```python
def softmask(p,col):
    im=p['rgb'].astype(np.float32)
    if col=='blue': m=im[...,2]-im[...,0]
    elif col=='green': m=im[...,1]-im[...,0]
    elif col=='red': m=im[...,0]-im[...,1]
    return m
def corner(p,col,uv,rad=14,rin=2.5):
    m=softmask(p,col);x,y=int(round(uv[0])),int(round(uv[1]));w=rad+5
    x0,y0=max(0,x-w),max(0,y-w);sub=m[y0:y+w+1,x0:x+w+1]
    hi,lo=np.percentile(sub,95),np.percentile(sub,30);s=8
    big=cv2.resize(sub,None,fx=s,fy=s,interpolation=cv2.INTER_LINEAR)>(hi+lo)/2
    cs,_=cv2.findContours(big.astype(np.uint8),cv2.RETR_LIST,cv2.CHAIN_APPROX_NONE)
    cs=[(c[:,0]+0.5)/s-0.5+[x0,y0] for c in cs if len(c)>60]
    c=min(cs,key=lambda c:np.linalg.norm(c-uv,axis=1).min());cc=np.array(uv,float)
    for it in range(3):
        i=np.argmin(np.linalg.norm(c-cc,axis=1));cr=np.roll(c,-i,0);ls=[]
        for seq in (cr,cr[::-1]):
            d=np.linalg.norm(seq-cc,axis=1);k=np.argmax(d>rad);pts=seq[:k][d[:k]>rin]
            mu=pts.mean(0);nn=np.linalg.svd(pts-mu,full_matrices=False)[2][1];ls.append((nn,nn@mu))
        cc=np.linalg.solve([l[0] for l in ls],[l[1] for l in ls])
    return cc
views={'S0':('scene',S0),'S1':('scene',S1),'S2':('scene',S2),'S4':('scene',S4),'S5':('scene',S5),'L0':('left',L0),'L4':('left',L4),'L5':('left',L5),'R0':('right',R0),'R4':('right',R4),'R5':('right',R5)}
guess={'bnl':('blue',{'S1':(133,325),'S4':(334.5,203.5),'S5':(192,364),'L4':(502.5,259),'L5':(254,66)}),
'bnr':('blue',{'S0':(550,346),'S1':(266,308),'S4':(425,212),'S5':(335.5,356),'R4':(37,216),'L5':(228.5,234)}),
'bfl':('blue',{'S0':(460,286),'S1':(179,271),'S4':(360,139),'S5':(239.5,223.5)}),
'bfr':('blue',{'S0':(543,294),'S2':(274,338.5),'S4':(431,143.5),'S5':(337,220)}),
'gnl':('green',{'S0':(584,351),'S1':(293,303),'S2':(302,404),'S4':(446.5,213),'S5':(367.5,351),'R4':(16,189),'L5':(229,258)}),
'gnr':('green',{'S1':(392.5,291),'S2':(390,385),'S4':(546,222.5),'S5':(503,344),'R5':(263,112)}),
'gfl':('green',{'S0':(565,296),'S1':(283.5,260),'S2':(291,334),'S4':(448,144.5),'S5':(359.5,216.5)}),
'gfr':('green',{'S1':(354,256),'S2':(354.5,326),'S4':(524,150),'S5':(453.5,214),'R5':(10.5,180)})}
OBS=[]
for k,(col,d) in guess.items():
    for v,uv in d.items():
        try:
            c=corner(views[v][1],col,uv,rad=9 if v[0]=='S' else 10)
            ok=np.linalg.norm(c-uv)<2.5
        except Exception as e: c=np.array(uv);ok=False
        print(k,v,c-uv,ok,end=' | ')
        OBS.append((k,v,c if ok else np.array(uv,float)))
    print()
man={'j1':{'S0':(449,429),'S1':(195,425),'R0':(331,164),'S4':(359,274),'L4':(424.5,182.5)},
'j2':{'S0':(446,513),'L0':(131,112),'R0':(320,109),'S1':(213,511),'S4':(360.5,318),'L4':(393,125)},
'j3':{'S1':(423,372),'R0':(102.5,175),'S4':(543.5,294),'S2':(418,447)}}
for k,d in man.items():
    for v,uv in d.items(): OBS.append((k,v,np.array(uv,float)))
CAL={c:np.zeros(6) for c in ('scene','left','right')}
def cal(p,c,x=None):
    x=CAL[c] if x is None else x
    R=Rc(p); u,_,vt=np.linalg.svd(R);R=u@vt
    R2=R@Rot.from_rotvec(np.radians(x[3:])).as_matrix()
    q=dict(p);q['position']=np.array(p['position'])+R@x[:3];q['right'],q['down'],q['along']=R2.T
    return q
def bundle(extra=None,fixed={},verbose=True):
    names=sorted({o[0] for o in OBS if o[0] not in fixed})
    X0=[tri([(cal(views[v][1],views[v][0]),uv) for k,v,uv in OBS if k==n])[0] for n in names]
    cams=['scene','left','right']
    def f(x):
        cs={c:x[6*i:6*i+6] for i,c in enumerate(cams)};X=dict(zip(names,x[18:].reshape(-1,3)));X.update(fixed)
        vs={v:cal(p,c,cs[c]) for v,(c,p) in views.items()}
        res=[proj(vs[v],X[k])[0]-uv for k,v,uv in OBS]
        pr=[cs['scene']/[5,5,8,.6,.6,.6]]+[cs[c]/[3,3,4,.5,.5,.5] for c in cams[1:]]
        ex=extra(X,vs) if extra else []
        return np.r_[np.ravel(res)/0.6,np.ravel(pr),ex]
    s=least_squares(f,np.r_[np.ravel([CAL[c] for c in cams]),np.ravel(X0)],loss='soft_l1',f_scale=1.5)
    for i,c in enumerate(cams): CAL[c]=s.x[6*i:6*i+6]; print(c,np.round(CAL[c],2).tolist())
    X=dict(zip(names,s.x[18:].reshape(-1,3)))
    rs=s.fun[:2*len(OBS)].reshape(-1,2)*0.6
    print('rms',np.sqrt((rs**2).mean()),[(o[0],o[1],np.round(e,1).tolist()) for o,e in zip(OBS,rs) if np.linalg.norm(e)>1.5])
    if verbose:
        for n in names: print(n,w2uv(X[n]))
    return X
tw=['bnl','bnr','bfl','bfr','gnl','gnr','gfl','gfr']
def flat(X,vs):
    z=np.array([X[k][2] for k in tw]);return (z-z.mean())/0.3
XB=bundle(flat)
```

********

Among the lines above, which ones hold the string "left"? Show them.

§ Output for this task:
views={'S0':('scene',S0),'S1':('scene',S1),'S2':('scene',S2),'S4':('scene',S4),'S5':('scene',S5),'L0':('left',L0),'L4':('left',L4),'L5':('left',L5),'R0':('right',R0),'R4':('right',R4),'R5':('right',R5)}
CAL={c:np.zeros(6) for c in ('scene','left','right')}
    cams=['scene','left','right']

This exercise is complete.